A Burger King and an express car wash are expected to be constructed near Lewiston’s new high school in coming months in what could be the first of a throng of ventures to benefit from the project.

The city of Lewiston is reviewing building permit applications for the restaurant in the 200 block of Thain Road, and the car wash just a couple blocks away on a vacant lot near El Sombrero Mexican restaurant, where a used car lot and house once were, said city building official John Smith.

The Burger King site is being developed by a California company called Love in an Elevator and has additional commercial space in a proposed separate building that doesn’t yet have tenants assigned.

Similarly, the car wash plans, which were submitted by Lewiston construction contractor Steve Carlton, show a spot for an eatery that hasn’t been named.

Discussions are underway with a fast-food restaurant, Carlton said. “I’m not at liberty to say who I’m talking to at this point.”

Land he owned adjacent to the car wash site was sold to Idaho Central Credit Union, but Carlton said he doesn’t know what the plans of that financial institution are.

The credit union is known in this area for its $10 million contribution to the University of Idaho basketball arena that gave it naming rights to the facility.

Credit union spokeswoman Laura Smith declined to answer questions about her employer’s Lewiston property purchase or when its Moscow branch may be completed. Work on the Palouse office was slowed by an unanticipated $1.5 million cleanup of underground fuel tanks; no opening date has been announced.

In Lewiston, 1,350 students are expected to be enrolled at its $60 million, 206,000-square-foot high school when it opens this fall. That figure doesn’t include the high school’s staff or the students and employees of Lewis-Clark State College’s Schweitzer Career and Technical Education Center next door.
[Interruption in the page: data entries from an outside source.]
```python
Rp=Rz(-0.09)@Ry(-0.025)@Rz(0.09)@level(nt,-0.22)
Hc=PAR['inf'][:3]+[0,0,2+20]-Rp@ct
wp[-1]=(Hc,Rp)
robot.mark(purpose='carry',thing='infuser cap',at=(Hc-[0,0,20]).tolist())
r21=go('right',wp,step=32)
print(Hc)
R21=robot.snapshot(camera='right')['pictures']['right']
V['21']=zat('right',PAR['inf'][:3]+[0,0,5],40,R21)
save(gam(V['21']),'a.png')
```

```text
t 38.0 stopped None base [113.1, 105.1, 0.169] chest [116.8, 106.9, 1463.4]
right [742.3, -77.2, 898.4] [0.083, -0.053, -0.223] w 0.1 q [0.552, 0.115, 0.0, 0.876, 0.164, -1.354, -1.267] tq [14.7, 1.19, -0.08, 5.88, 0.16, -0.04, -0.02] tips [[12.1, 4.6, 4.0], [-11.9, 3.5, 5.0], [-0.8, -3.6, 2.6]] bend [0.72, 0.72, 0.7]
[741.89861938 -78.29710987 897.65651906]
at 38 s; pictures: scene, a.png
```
Besides students and employees, the campus will be frequented by spectators of LHS’ volleyball, basketball, tennis and wrestling matches. Those sports are moving to the new high school this year and will be followed by football, softball, soccer and track in a few years.
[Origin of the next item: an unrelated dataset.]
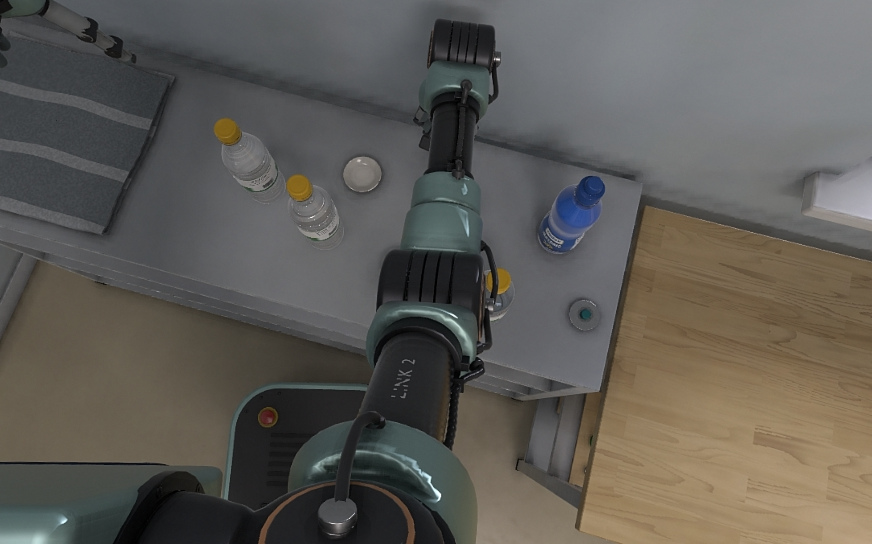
That increase in activity will likely draw other businesses, Smith said.

“I believe we’re going to see more,” he said. “It’s meeting the needs of the high school and other students in the area.”
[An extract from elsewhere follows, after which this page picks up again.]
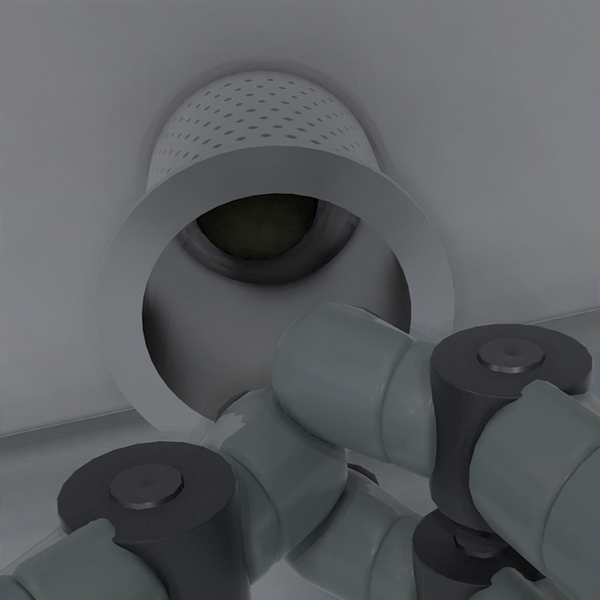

How the spending habits of students will change won’t be known until the high school debuts.

Students will be able to leave campus at lunch, as they can now, though administrators are hoping more students choose to stay on the grounds because of food service upgrades, said LHS Principal Kevin Driskill.

“Sometimes if you close campus, it can be a challenge of trying to play catch,” said Lewiston Superintendent Bob Donaldson.

The present cafeteria seats 300 and has no exterior windows. Many students drive to McDonald’s, Dairy Queen and Little Caesars pizza to buy lunch, partly because they have low prices, Driskill said.

McDonald’s has a location in the Lewiston Orchards near the new high school, but the other two don’t.

The cafeteria at the new high school can fit 450 students and another 100 in a nearby commons area. Numerous windows look out onto an outside courtyard with space for 180 people.

The eating area is designed in a food court style and will have features such as a daily salad bar, which aren’t available now, Donaldson said.

For students who still opt for fast food, the Lewiston Orchards has limited options, Carlton said.

“I know that’s why those people want to put (restaurants) in,” he said.